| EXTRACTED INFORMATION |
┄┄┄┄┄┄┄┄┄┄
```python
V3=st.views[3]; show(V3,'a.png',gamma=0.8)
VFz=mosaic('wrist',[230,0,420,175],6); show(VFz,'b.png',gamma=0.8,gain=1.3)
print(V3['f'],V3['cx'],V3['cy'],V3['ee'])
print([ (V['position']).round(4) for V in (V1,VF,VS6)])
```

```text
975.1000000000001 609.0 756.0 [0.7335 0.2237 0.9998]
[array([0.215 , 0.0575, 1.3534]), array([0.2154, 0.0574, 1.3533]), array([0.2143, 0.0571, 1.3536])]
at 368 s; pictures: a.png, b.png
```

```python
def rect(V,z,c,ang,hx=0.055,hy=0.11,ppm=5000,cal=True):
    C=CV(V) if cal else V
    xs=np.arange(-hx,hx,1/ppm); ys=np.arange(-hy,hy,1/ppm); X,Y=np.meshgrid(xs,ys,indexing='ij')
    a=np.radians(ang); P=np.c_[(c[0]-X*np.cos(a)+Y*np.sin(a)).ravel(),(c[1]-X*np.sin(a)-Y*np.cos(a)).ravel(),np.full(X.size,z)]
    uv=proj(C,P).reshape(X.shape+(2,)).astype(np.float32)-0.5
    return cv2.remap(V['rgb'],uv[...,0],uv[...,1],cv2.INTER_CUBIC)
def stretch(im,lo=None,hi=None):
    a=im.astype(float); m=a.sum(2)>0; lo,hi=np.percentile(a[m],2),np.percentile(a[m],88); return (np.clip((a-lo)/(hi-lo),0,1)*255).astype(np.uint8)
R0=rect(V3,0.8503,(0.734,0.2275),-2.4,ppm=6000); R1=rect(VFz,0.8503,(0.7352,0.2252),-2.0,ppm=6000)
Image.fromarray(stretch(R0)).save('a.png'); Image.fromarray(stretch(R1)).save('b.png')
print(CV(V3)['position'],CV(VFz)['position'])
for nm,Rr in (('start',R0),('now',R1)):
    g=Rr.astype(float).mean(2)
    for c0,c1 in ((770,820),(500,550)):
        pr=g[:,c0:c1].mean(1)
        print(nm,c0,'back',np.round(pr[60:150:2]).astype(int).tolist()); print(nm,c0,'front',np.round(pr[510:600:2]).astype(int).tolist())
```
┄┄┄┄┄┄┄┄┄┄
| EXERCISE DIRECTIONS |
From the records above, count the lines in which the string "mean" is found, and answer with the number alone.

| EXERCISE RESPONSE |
2